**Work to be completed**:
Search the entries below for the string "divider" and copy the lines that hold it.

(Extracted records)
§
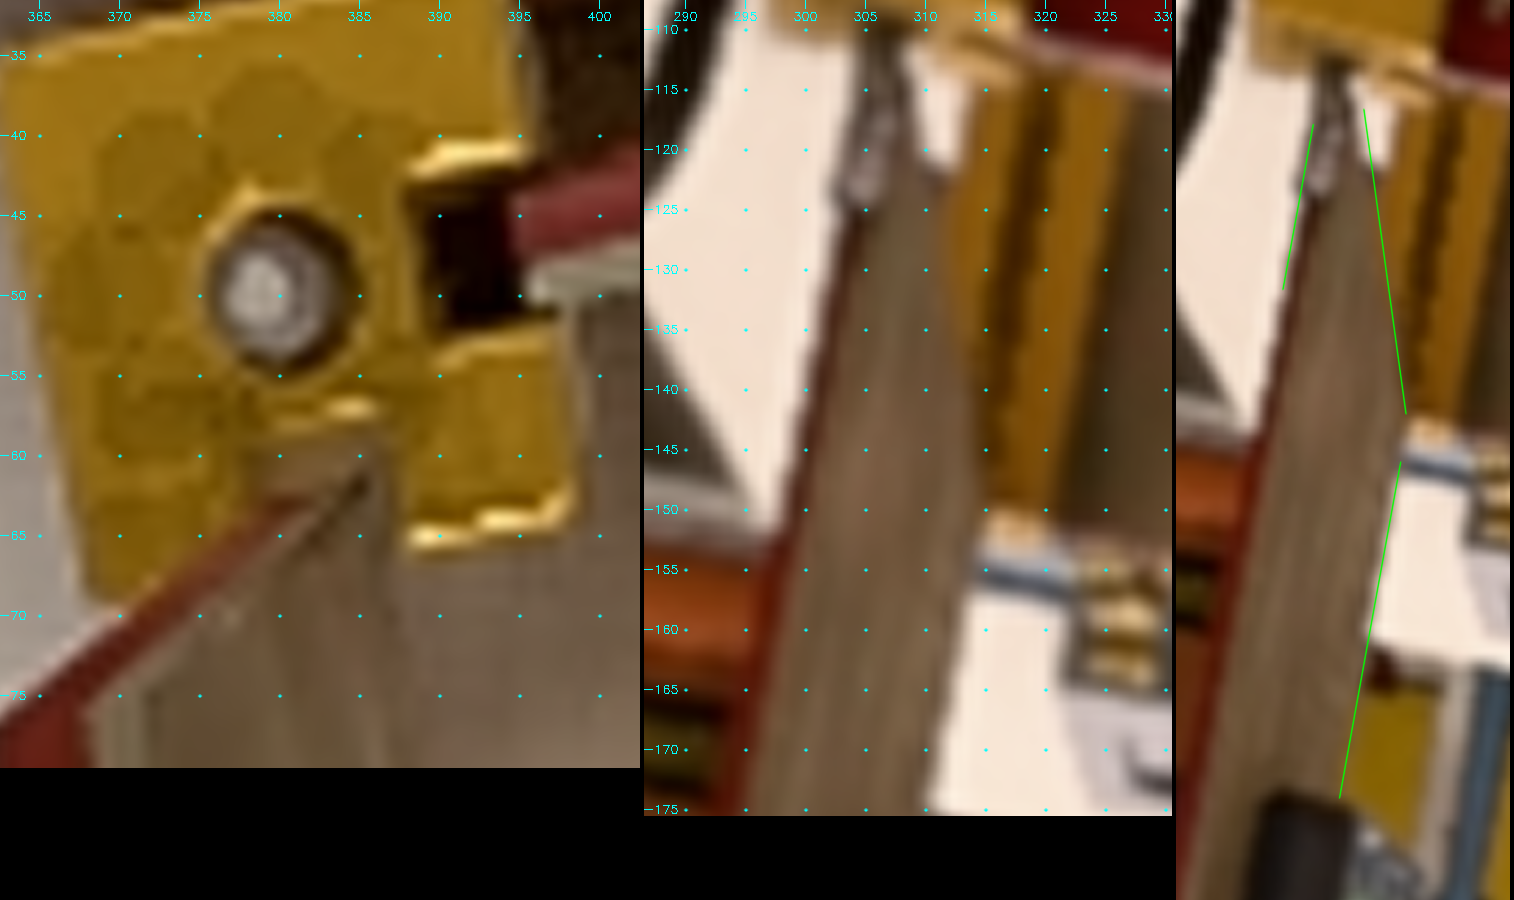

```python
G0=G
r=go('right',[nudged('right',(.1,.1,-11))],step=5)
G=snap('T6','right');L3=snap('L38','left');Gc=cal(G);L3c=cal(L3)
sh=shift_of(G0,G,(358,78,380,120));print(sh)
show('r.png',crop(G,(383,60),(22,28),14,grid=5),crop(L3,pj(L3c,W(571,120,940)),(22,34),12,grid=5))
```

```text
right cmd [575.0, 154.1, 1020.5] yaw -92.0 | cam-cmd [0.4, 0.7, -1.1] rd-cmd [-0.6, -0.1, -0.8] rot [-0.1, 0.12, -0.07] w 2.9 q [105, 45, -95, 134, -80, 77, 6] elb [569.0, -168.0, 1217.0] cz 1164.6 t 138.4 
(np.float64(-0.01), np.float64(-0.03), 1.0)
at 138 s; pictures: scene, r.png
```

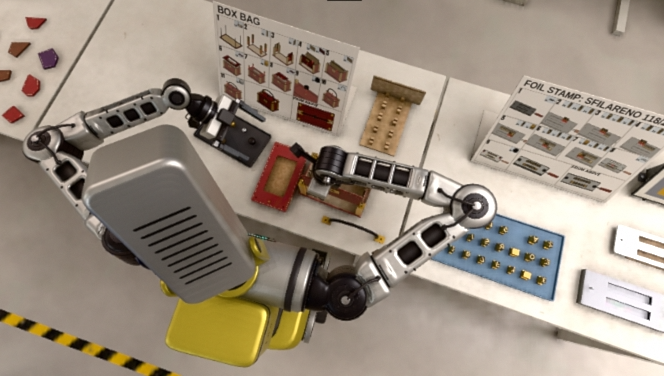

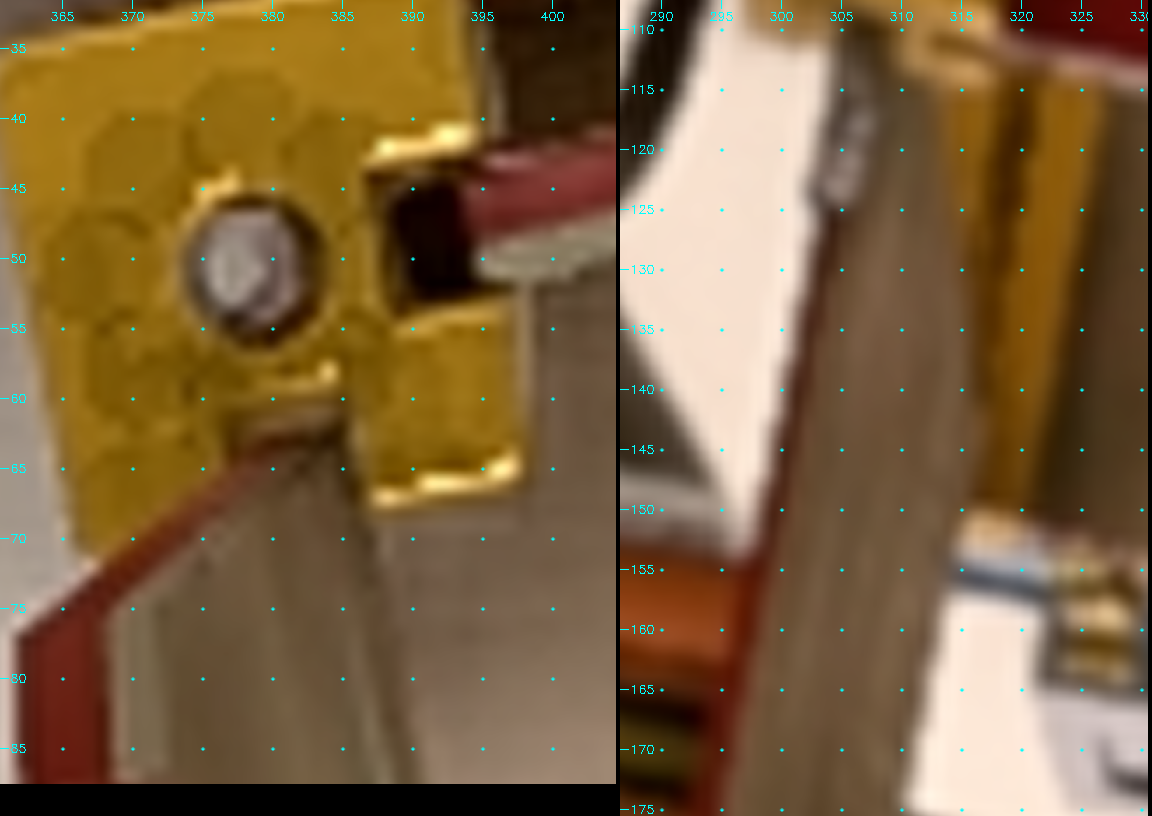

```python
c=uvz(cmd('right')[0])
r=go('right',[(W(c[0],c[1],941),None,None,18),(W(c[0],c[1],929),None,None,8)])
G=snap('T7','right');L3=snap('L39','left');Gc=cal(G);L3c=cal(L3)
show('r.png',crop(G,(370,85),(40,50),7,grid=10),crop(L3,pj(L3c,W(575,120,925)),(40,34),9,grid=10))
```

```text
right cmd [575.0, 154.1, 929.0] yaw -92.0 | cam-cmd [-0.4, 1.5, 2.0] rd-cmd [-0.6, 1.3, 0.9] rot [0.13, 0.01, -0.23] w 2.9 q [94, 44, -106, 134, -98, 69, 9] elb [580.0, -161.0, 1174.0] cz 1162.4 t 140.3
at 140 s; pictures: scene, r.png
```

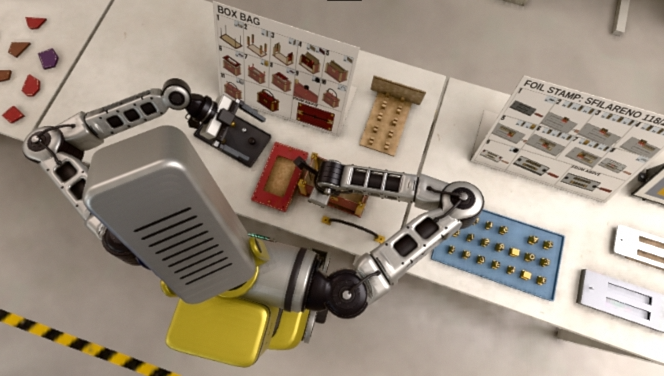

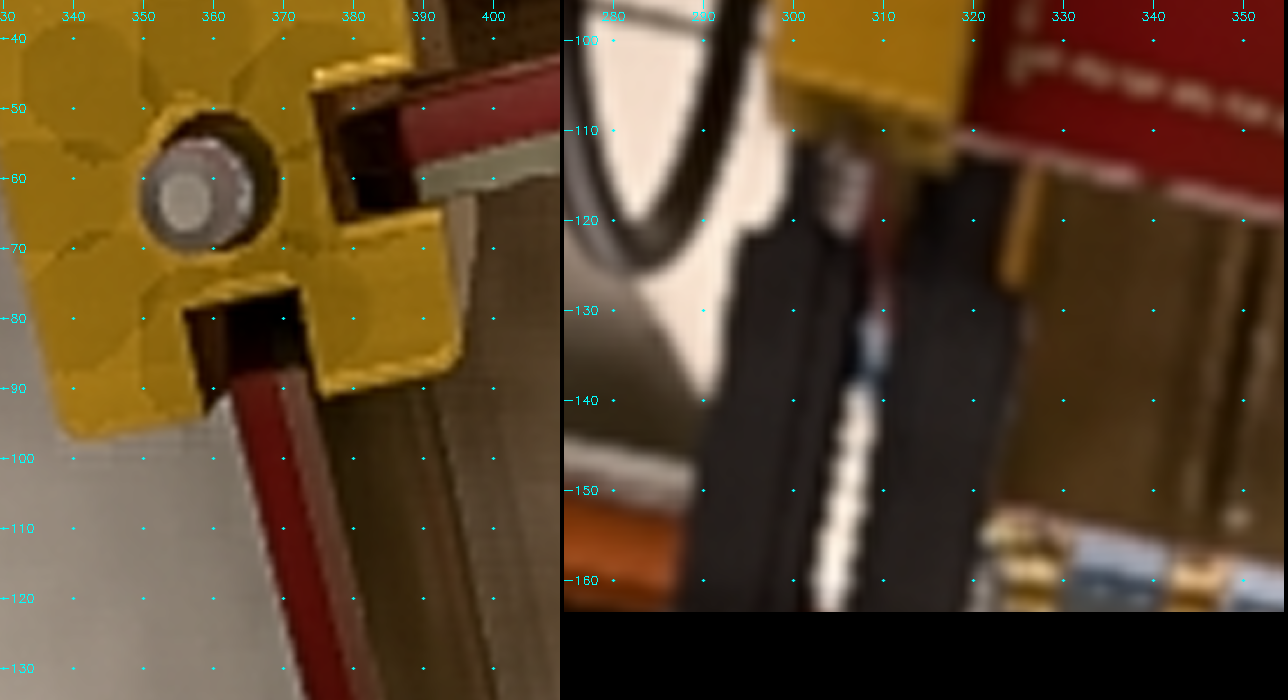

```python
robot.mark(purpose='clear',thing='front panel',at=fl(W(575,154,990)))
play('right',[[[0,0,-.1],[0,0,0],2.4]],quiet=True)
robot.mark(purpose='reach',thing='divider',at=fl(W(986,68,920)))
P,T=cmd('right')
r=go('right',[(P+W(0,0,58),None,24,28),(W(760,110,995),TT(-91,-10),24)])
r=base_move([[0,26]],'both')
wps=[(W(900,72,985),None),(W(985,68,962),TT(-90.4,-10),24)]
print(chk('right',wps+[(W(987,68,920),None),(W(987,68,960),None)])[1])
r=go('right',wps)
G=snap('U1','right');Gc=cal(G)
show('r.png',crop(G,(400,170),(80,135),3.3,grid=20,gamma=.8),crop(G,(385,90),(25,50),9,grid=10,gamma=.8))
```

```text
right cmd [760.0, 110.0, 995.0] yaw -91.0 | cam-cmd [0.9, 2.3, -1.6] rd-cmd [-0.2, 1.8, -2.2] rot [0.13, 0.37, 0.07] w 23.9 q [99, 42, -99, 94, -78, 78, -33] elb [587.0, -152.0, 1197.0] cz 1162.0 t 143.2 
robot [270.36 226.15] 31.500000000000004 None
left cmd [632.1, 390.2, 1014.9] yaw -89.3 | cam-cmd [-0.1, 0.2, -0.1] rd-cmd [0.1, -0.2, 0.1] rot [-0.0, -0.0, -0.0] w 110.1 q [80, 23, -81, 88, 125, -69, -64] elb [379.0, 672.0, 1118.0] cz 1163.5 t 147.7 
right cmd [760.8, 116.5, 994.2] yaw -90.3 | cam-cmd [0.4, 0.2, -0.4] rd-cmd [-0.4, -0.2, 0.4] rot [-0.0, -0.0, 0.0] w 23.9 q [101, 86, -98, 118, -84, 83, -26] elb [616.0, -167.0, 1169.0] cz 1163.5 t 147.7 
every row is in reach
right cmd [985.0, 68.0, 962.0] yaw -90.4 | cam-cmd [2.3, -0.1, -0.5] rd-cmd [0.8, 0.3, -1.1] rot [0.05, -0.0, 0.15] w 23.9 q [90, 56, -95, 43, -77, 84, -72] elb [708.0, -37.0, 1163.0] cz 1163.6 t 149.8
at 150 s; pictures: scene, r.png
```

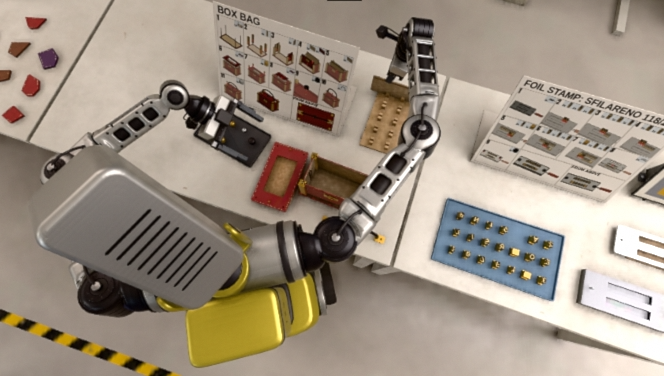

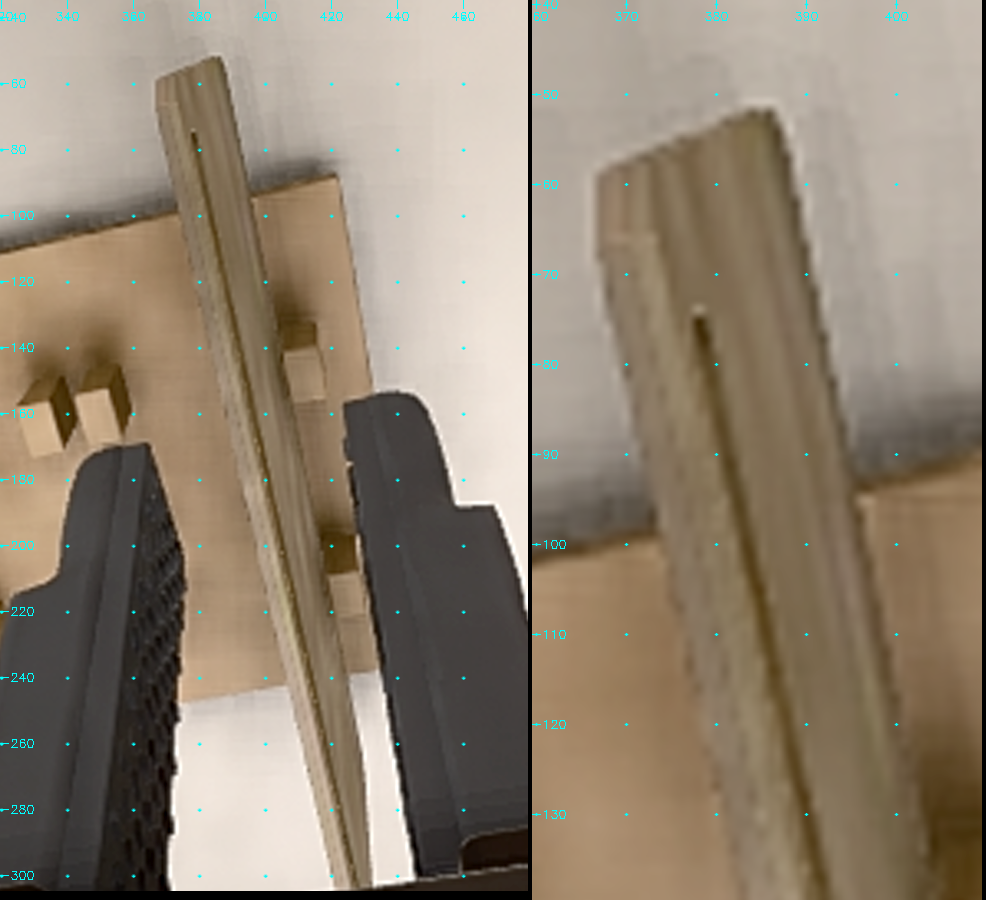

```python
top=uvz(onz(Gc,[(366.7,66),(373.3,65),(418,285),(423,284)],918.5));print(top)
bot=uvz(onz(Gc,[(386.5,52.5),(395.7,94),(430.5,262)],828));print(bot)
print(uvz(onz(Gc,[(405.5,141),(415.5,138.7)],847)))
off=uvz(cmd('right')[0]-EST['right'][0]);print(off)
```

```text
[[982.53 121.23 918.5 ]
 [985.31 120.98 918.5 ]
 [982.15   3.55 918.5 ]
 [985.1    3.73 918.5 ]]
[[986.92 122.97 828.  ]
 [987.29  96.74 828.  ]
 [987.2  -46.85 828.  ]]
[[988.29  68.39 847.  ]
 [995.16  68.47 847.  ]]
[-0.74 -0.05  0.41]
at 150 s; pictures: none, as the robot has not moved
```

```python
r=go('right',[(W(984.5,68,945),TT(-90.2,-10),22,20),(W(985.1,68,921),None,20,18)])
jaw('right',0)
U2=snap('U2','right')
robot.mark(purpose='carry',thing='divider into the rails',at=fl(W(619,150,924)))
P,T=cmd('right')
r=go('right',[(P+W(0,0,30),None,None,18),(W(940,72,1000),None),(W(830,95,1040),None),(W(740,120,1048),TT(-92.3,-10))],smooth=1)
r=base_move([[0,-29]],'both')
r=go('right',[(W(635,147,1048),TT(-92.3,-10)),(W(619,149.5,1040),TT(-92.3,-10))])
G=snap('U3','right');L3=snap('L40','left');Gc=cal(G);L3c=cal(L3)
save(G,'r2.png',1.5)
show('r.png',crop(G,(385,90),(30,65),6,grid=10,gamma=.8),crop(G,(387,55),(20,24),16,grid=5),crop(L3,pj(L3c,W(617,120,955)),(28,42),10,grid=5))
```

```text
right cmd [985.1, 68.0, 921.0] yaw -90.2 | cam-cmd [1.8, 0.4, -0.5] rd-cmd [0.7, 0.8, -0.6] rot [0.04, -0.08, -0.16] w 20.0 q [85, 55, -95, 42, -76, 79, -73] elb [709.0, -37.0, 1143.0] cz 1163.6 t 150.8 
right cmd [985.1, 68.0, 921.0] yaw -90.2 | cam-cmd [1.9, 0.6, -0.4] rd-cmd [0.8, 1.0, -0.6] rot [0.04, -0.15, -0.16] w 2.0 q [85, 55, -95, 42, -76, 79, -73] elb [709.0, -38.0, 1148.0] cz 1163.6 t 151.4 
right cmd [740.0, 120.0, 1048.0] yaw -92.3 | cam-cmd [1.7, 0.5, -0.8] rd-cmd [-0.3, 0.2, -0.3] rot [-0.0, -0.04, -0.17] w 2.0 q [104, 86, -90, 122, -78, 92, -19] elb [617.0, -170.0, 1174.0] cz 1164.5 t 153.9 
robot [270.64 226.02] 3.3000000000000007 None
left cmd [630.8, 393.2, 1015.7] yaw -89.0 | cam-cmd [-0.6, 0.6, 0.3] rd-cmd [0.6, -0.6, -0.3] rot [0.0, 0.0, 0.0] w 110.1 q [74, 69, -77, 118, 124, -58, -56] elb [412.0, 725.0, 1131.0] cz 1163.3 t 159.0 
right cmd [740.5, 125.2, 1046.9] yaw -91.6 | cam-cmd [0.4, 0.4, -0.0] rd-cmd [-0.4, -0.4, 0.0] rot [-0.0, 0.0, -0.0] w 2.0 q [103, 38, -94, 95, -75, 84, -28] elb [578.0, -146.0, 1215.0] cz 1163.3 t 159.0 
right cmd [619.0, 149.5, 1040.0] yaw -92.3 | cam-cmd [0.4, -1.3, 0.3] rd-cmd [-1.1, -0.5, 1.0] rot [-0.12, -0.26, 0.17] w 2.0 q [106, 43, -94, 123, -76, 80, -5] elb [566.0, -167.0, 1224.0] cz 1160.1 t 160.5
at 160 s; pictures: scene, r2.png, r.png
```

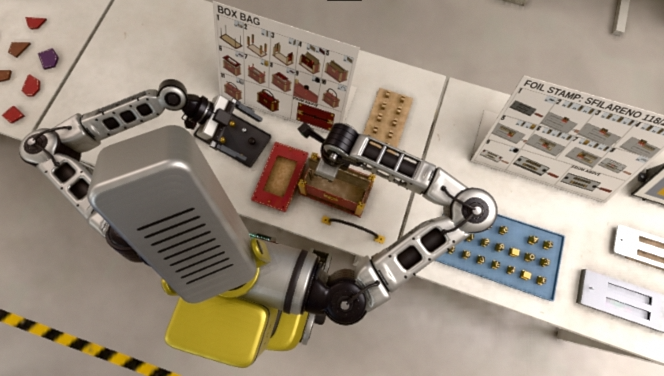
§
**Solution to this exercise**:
robot.mark(purpose='reach',thing='divider',at=fl(W(986,68,920)))
robot.mark(purpose='carry',thing='divider into the rails',at=fl(W(619,150,924)))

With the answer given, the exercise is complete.